The one thing you need to understand about the Irish bailout is that it had nothing to do with repairing Ireland’s finances enough to allow the Irish Government to start borrowing again in the bond markets at reasonable rates: what people ordinarily think of a bailout as doing.

The finances of the Irish Government are like a bucket with a large hole in the form of the banking system. While any half-serious rescue would have focused on plugging this hole, the agreed bailout ostentatiously ignored the banks, except for reiterating the ECB-Honohan view that their losses would be borne by Irish taxpayers. Try to imagine the Bank of England’s insisting that Northern Rock be rescued by Newcastle City Council and you have some idea of how seriously the ECB expects the Irish bailout to work.
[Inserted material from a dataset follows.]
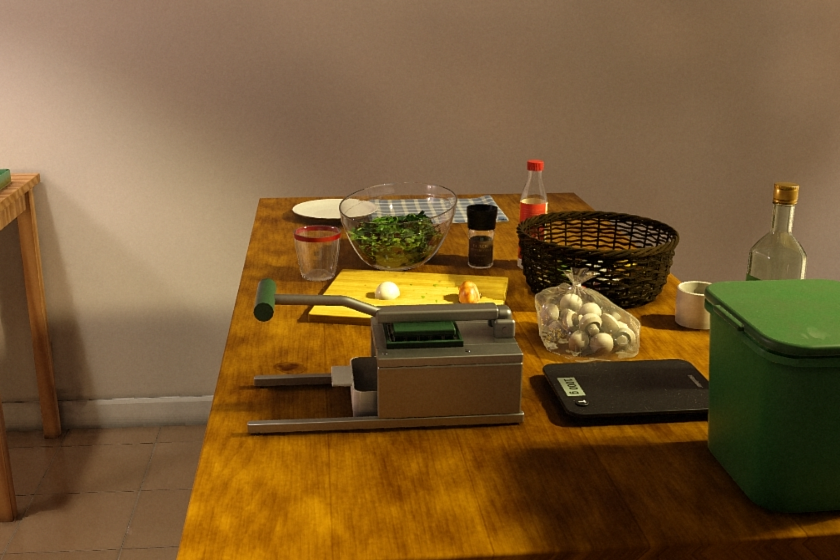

Instead, the sole purpose of the Irish bailout was to frighten the Spanish into line with a vivid demonstration that EU rescues are not for the faint-hearted. And the ECB plan, so far anyway, has worked. Given a choice between being strung up like Ireland – an object of international ridicule, paying exorbitant rates on bailout funds, its government ministers answerable to a Hungarian university lecturer – or mending their ways, the Spanish have understandably chosen the latter.

I didn’t realize that Geithner, the ex-NY Fed Secretary of the Treasury, was so directly involved in saddling the Irish taxpayer with the losses that would have otherwise been taken by the banks that were bailed out. I don’t see how it is possible to read this and still convince oneself that the world’s economic and financial problems of 2008 are in the past it’s perfectly clear that the global financial system hasn’t been fixed in any way, shape, or form, it is only that extend-and-pretend has gone from the national to the intercontinental level.
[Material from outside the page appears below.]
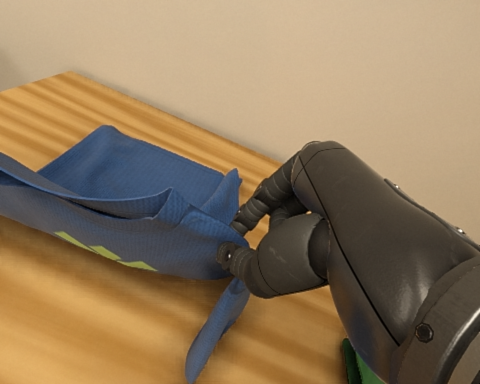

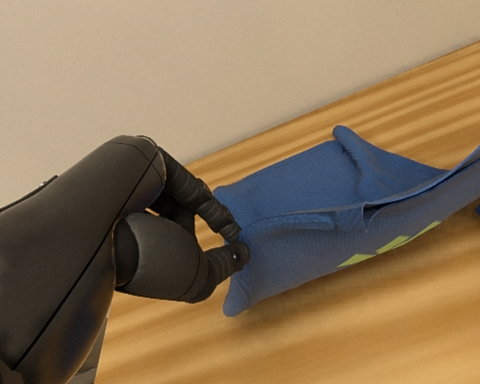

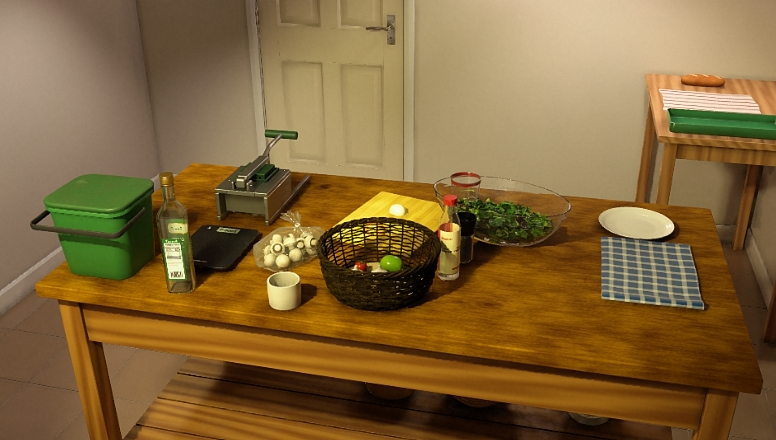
As I noted yesterday, despite my very contrarian predictions of a continued decline in housing prices, I actually appear to have underestimated the speed, and likely the eventual extent, of the collapse. In the same way, my predictions that the banks and governments of the world would reinforce their failure by taking it to the next level appears to have somewhat on the conservative side as well.

Ireland and Greece are already toast. They are almost guaranteed to default sometime within the next two years. What sort of domino effect this will kick off can’t be accurately predicted, but it seems reasonable to assume that the bankruptcy of an entire nation or three will be more calamitous than the mere failure of a single Austrian Creditanstalt.